In de toelichting (Stcrt 2012 nr. 7141) op artikel 40a van de Regeling staat het volgende: “Met betrekking tot de toepassing van de bevoegdheid tot strafonderbreking wordt de minister geïnformeerd en geadviseerd door de Dienst Terugkeer en Vertrek (DT&V) van het ministerie van Binnenlandse Zaken en Koninkrijksrelaties. Deze dienst treft alle maatregelen die het vertrek van de vreemdeling zonder rechtmatig verblijf mogelijk maken. Wanneer van de zijde van de DT&V wordt geadviseerd om aan een vreemdeling zonder rechtmatig verblijf strafonderbreking te verlenen, beoordeelt de DJI of er redenen zijn die zich tegen het verlenen van strafonderbreking verzetten. Gedacht moet bijvoorbeeld worden aan de belangen van slachtoffers en de mate waarin de rechtsorde was geschokt door het door de vreemdeling gepleegde delict. Ook kunnen lopende onderzoeken van politie en justitie zich tegen het verlenen van strafonderbreking verzetten.”

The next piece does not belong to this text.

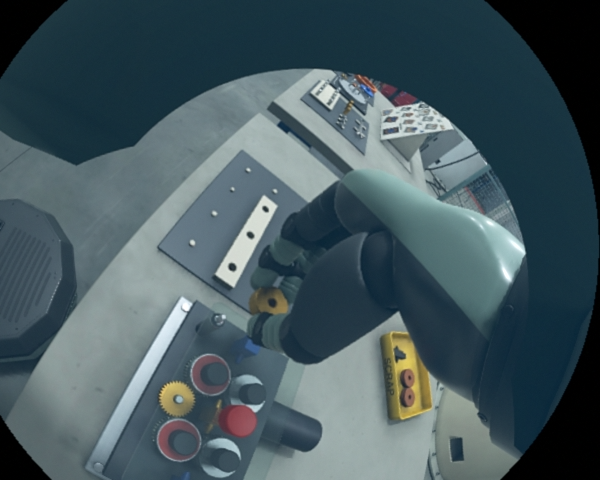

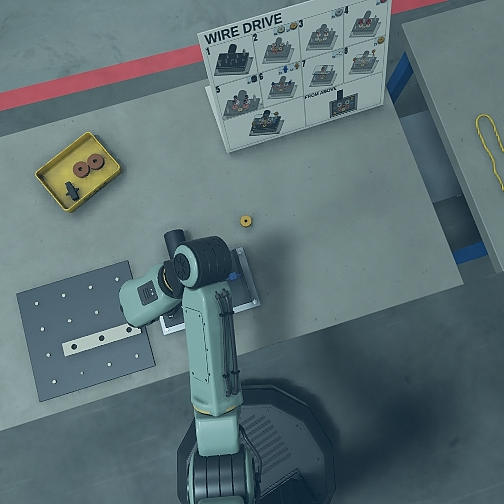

Naar het voorlopig oordeel van de voorzitter sluiten de door de raadsvrouw aangevoerde belangen onvoldoende aan bij de door de wetgever relevant geachte belangen.

Namens verzoeker zijn geen redenen als vermeld in artikel 40a van de Regeling en de toelichting aangevoerd die zich tegen het verlenen van strafonderbreking zouden kunnen verzetten. Naar het voorlopig oordeel van de voorzitter is vooralsnog niet vast komen staan dat het verlenen van strafonderbreking in strijd zou zijn met artikel 8 van het EVRM. Het verzoek zal gelet op het bovenstaande worden afgewezen.

2.         De uitspraak

De voorzitter wijst het verzoek af.

Aldus gegeven door mr. A.G. Coumans, voorzitter, in tegenwoordigheid van mr. H.S. van Gemert, secretaris, op 7 mei 2018.